Cherry Vinegar Fly Endangers Switzerland's Traditional Tall Trees
Switzerland is witnessing a concerning decline in its traditional tall fruit trees. Not only is their upkeep labor-intensive, but the introduced cherry vinegar fly (Kirschessigfliege) has also wreaked havoc on their fruit. Addressing this requires immediate solutions, including resorting to pesticides.
Monday, September 4, 2023
These statuesque trees have long defined the Swiss landscape. Yet, the towering cherry, apple, and pear trees are now increasingly at risk. From a thriving population of 15 million in 1950, today barely two million remain. The shift towards more economically viable, smaller tree varieties is a significant factor. These shorter trees are simpler to maintain and can be shielded from threats like hail and birds using nets, a protection method unsuitable for their taller counterparts.
Cherry Vinegar Fly's Alarming Impact on Cherry Yield
Protective nets might deter the devastating cherry vinegar fly (Drosophila suzukii), one of the towering trees' most formidable adversaries. First identified in Switzerland in 2011, this Southeast Asian native infests fruits, rendering them unsellable. Martin Heller of the 'Hochstamm Suisse' association reveals, «The cherry vinegar fly is responsible for a staggering 99% loss in the cherry harvest.» Lukas Seehausen, an expert on fruit flies at the Cabi research institute in Delsberg, adds, «The situation has become so dire that many tall tree cultivators contemplate quitting.» This sentiment is evident in the Basel cherry region, where numerous cherry trees have already been felled.
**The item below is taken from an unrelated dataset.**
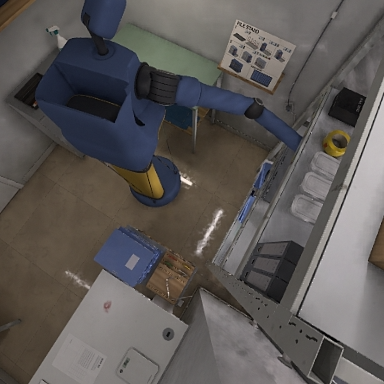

The pressing nature of this issue has prompted «Hochstamm Suisse' to seek immediate interventions from the government. Beneficial organisms that counter the cherry vinegar fly are among the solutions under consideration. A promising contender is a type of parasitic wasp, introduced to the region by Martin Seehausen of CABI. Imported from Asia with proper authorization, these wasps lay their eggs inside the cherry vinegar fly larvae. As Seehausen elucidated to SRF, «Instead of the fly, it's the parasitic wasp that ultimately emerges.» When asked if introducing another species is wise, Seehausen assures that their extensive testing indicates minimal risk.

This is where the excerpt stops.